На дворе войсковой хаты у нас отобрали паспорта, двое оказались беспаспортными, их отвели в угол двора и спрятали там в тёмный хлевушок. Всё делалось тихо и спокойно, как обычное, надоевшее. Конёв уныло посматривал в темнеющее небо и ворчал:

— Удивительно даже…

— Что?

— Пачпорта, например. Хорошего, смирного человека можно бы и без пачпорта по земле пускать… Ежели я — безвредный…

— Ты — вредный, — сердито и уверенно сказала рязанка.

— Почему так?

— Я знаю почему…

Конёв усмехнулся и замолчал, закрыв глаза.

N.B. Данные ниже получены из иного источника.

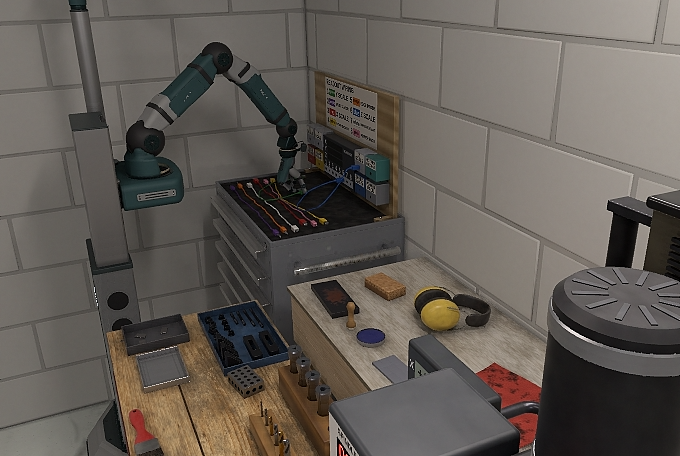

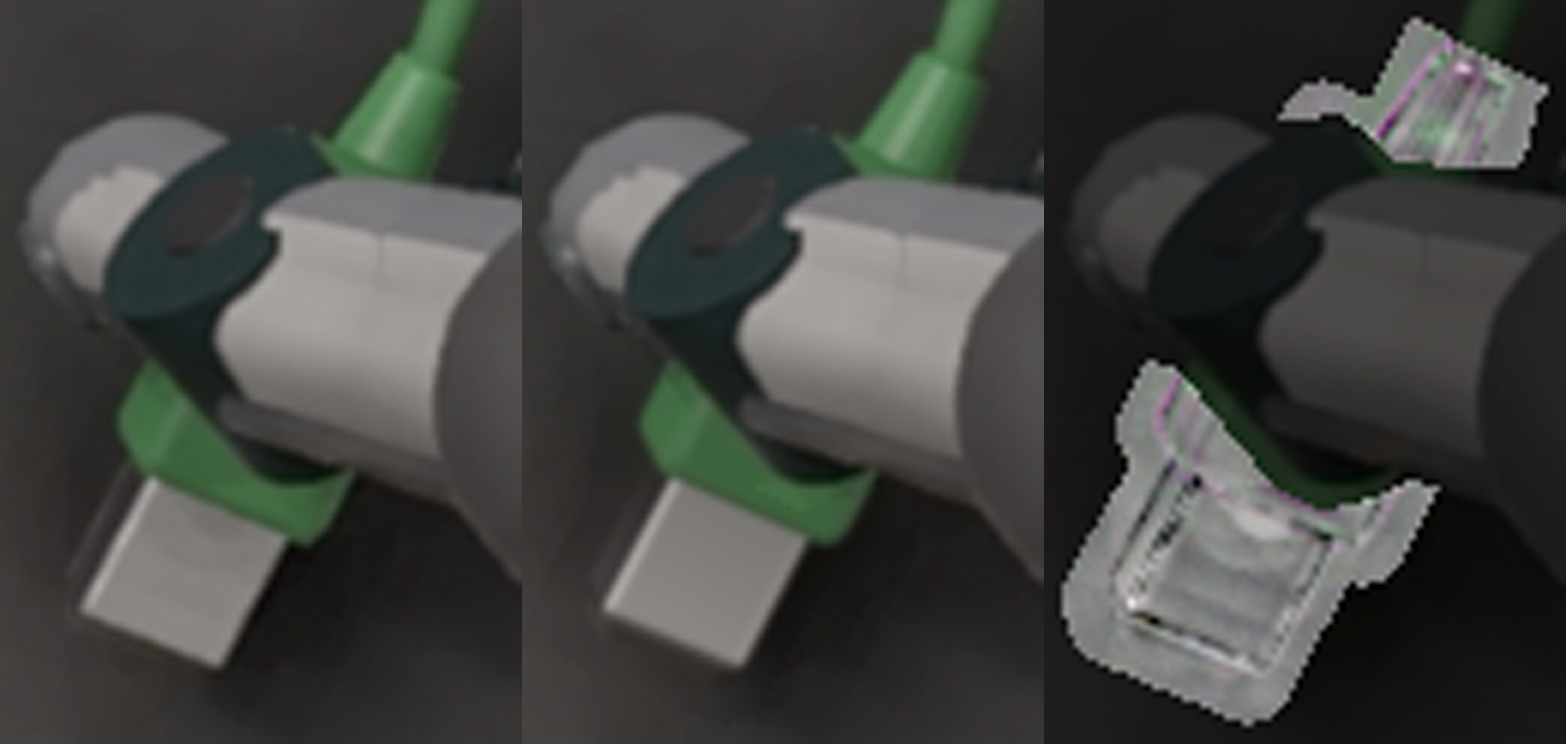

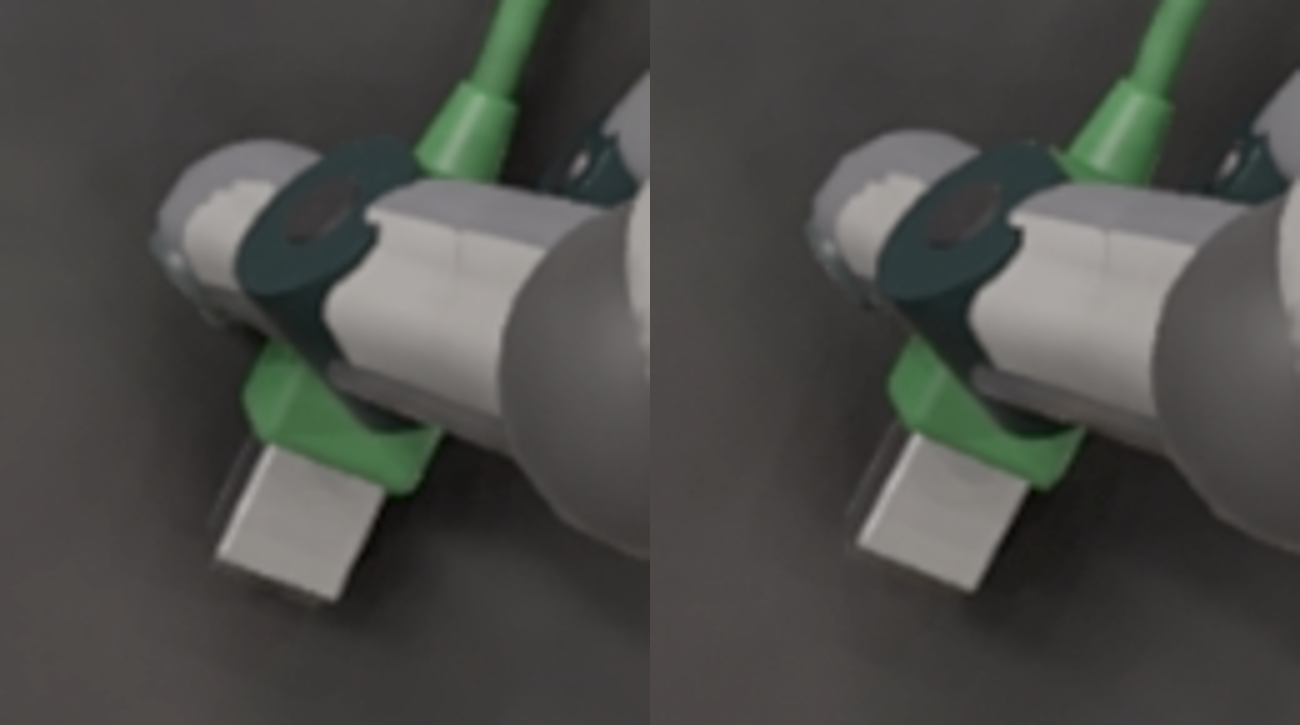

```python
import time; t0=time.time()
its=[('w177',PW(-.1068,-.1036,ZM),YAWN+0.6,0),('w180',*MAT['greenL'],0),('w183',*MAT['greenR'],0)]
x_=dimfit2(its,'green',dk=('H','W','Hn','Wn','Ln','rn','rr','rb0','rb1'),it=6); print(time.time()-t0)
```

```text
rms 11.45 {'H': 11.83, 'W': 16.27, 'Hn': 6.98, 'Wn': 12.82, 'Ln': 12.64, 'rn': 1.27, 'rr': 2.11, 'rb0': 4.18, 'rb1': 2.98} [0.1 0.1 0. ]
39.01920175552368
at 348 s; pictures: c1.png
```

Почти до конца всенощной мы валялись по двору, как бараны на бойне, потом меня, Конёва, обеих женщин и моршанского парня отвели на окраину станицы в пустую хату, с проломленной стеною, с выбитыми стёклами в окнах.

— На улицу не выходить — заарестуем, — сказал казак, провожавший нас.

— Хлебушка бы, небольшой кусок, — заикнулся Конёв.

Казак спокойно спросил:

— Работал?

— Мало ли!

— А на меня?

— Не довелось…

— Когда доведётся, то я тебе дам хлеба…

И, коротенький, толстый, — выкатился со двора, как бочка.

— Ка-ак он меня, а? — изумлённо возводя брови на середину лба, бормотал Конёв. — Это, просто сказать, жох-народ… ну-ну!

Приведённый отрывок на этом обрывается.